La indiferencia social ante las lecciones de la historia asegura el regreso de las tempestades que dieron origen a algunos permisos forzosos.
Los gobiernos totalitarios no escatiman ilegalidades constitucionales cuando quieren descompresionar el creciente malestar generado por su propia ineficiencia, sobre todo la que fecunda los males sociales causados por la pobreza y la falta de oportunidades.
Las licencias otorgadas por el régimen para el trabajo por cuenta propia crearon grandes expectativas de prosperidad económica para el pueblo cubano, quien vio en esas medidas el renacer de un tiempo de bonanza al estilo de lo ocurrido en 1994.
Como nunca, ni siquiera en los esplendores de las primeras privatizaciones laborales, comenzó en cuba un florecimiento de pequeñas empresas que entusiasmó la esperanza de miles de ciudadanos.
Restaurantes, grupos de danza, brigadas de reparación de viviendas y ofertas de múltiples servicios comenzaron a invadir el mercado laboral privado creando, no sólo numerosas fuentes de empleo, sino también permitiendo al ciudadano una mayor independencia del estado, lo que influyó en el mejoramiento de la calidad de vida, tanto material como espiritual.
Y a pesar de las dificultades, a veces tremendas, de los cuentapropistas para proveerse los equipos, herramientas y materias primas para cumplir sus desempeños, el espíritu emprendedor y laborioso del cubano ha sabido encontrar soluciones alternativas para salir adelante en sus empresas.
Sin embargo, la fuerte competitividad de los trabajadores privados ha puesto en jaque al estado, quien ha visto mermado su potencial de ofertas atractivas, dejando al descubierto una incompetencia y falta de gestión cada vez más decepcionantes.
Y la respuesta del poder unilateralista no se ha hecho esperar. Está bien para el gobierno que los ciudadanos encuentren paliativos para sobrellevar su mísera economía y encuentren alivio a sus necesidades más elementales; pero permitir que los gobernados se empoderen económicamente, eso es otra cosa.
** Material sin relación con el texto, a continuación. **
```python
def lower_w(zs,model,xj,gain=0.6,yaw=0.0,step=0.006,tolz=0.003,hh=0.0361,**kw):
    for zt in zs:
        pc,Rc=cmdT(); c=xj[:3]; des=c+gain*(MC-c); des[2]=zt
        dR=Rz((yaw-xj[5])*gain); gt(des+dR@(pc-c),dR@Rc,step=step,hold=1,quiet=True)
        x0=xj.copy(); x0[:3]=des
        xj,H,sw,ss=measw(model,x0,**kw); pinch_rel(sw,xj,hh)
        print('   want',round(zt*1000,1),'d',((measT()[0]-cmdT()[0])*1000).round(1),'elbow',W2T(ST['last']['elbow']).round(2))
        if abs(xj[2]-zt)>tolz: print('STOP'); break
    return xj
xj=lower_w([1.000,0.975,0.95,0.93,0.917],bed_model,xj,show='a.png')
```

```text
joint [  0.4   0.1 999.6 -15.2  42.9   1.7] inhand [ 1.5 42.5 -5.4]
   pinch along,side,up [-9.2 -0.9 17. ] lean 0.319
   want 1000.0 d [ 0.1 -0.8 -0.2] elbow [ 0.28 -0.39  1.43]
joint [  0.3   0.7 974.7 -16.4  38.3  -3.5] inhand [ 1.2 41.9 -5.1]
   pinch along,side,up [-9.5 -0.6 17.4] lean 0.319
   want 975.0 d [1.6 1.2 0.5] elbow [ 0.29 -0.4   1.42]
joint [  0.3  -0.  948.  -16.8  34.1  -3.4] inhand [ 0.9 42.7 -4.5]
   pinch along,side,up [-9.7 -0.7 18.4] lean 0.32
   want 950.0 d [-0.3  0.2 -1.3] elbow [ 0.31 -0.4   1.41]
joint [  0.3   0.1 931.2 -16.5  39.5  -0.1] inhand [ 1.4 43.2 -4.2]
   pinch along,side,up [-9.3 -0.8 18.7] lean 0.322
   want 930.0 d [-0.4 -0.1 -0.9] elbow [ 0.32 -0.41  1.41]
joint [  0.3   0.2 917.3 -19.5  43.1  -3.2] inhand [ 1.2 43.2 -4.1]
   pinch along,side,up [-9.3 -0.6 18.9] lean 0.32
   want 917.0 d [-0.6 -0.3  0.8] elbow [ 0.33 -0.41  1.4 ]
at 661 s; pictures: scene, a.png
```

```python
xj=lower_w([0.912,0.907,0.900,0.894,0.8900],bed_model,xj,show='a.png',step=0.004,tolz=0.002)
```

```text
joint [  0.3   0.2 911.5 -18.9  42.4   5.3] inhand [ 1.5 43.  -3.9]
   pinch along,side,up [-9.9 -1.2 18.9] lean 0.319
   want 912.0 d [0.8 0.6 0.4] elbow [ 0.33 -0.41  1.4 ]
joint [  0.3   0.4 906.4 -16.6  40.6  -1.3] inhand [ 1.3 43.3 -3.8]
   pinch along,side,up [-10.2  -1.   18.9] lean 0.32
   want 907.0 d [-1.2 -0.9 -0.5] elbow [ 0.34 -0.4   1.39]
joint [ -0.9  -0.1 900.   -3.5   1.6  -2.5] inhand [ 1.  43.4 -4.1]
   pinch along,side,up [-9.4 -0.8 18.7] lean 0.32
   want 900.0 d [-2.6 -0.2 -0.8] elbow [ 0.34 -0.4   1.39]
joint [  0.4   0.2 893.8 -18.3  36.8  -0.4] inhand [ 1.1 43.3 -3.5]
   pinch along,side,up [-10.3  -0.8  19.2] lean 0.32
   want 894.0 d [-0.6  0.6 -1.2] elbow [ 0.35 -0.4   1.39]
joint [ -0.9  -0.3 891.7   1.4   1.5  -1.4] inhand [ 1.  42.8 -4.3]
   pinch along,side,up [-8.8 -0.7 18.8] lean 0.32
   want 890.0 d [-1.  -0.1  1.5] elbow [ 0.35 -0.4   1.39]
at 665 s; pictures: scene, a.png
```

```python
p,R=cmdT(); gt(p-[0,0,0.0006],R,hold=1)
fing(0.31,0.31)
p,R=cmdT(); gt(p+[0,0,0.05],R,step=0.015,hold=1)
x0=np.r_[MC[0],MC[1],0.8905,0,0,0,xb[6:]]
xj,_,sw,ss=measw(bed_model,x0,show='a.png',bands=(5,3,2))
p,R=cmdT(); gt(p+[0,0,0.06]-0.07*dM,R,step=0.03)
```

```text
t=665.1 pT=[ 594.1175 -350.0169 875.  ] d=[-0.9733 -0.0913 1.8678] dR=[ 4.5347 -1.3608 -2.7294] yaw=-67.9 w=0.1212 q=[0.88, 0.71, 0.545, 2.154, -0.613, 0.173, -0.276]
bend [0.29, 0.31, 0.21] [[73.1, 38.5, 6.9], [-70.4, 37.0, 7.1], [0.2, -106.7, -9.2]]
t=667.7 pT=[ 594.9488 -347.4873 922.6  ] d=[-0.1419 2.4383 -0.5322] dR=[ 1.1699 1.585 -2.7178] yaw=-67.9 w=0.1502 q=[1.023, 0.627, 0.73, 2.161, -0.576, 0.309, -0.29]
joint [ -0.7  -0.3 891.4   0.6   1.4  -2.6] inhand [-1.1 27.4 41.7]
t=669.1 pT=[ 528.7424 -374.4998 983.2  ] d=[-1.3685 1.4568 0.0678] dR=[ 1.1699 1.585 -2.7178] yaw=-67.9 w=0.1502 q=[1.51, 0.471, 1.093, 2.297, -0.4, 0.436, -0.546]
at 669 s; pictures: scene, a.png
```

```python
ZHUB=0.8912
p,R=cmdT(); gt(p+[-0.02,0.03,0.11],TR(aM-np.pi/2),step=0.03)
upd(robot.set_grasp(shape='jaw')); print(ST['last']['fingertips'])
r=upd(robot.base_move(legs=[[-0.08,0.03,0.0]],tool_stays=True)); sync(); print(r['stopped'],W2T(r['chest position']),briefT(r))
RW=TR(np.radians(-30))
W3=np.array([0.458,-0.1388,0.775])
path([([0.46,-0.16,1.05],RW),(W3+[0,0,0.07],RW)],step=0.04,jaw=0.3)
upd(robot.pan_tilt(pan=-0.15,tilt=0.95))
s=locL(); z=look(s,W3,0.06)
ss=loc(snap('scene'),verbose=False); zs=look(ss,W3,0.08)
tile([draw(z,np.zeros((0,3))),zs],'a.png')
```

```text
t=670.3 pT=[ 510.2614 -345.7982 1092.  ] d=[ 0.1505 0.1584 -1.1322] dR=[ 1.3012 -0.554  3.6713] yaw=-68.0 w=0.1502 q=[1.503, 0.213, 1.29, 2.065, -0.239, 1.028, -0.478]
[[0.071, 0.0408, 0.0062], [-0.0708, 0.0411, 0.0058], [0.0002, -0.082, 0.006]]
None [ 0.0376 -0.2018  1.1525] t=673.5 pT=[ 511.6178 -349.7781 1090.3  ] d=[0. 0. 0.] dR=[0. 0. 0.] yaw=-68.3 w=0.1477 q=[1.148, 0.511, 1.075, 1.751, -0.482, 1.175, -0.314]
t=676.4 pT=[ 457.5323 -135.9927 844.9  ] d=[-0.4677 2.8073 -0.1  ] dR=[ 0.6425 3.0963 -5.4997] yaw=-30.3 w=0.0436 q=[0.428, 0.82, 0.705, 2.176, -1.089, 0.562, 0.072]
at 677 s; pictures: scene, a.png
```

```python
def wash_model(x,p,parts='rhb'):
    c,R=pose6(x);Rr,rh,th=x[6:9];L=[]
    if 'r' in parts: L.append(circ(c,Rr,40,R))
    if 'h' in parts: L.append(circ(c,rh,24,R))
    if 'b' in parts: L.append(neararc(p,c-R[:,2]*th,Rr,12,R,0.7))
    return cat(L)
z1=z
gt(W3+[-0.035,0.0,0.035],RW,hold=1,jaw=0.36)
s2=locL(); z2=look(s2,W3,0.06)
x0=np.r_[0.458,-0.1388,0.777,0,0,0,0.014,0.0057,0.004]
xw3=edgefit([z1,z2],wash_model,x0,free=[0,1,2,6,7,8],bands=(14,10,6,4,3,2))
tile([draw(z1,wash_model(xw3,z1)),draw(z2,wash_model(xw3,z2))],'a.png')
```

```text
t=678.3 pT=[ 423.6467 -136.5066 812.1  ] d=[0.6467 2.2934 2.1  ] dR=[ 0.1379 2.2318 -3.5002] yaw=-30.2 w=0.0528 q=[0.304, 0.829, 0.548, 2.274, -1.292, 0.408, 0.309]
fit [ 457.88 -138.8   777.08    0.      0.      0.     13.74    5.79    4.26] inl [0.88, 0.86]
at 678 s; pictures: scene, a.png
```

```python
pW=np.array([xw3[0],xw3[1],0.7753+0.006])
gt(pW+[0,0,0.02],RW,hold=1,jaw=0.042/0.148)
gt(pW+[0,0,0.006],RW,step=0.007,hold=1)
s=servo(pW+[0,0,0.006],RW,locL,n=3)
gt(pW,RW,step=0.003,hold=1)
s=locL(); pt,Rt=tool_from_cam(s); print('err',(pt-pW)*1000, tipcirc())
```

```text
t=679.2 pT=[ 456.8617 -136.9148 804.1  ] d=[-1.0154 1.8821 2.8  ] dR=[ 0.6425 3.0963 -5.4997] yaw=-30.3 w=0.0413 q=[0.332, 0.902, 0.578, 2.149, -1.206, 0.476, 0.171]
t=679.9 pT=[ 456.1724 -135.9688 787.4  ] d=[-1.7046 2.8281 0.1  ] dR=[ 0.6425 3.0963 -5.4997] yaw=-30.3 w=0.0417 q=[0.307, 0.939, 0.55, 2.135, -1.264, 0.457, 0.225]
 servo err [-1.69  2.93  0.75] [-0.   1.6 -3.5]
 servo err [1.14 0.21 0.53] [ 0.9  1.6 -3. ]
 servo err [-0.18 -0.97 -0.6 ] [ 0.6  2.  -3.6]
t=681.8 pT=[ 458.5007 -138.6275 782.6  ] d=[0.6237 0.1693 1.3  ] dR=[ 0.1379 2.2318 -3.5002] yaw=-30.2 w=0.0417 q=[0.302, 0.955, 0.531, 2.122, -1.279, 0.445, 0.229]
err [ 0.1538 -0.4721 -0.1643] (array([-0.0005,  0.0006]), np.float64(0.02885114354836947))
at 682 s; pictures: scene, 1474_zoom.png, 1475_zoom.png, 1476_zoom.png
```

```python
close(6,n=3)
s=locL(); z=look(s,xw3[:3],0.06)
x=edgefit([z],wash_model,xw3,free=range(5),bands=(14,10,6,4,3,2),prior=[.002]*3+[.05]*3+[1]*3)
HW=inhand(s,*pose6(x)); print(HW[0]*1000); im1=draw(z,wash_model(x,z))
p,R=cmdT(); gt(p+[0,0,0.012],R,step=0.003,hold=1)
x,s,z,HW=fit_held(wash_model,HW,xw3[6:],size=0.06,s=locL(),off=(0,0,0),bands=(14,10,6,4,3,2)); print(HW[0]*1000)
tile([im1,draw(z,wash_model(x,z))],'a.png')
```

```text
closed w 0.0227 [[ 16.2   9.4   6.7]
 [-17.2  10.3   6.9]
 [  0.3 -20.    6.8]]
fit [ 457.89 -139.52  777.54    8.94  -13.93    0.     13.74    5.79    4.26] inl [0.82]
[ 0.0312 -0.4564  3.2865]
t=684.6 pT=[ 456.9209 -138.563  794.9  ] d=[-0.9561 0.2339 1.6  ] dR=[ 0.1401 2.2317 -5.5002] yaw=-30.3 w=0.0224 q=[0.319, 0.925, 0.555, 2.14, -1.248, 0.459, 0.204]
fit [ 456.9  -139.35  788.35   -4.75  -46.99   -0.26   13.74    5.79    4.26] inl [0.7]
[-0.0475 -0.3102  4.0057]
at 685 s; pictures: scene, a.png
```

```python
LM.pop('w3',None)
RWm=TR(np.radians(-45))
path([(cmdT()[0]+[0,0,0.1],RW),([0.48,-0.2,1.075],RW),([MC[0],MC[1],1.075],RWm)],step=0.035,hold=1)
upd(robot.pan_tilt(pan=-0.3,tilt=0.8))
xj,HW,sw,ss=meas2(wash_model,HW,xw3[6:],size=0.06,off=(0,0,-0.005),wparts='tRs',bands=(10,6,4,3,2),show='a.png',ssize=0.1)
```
Esa independencia de la individualidad humana es inaceptable dentro de un sistema de dominio absoluto.
El incremento del acoso a los trabajadores particulares ha obligado a muchos a cerrar sus negocios y pasar, prácticamente, a la clandestinidad laboral. Los inspectores estatales recrudecen la vigilancia y las exigencias, hasta el límite de lo soportable.
El propósito: obligar a los cuentapropistas a abandonar sus empleos y negocios privados, y forzar a los consumidores a recurrir a los comercios estatales y adquirir a precios abusivos productos de mala calidad.
La necesidad crea espejismos que siempre resultan costosos para los sueños de bienestar de las clases más empobrecidas y frágiles. El experimento de 1994 acabó en el cierre de todas las privatizaciones laborales.
Toda vez que el régimen considera superada la crisis que lo obliga a ceder (aunque resulte falso), la autoridad absoluta retoma su política de garrote y cadena, y vuelve a sepultar en el agobio a las clases dominadas.
La historia no se equivoca. Y cuando los seres humanos la ignoran, además de repetir sus errores, se hunden más en el desaliento, el desamparo y la desesperación.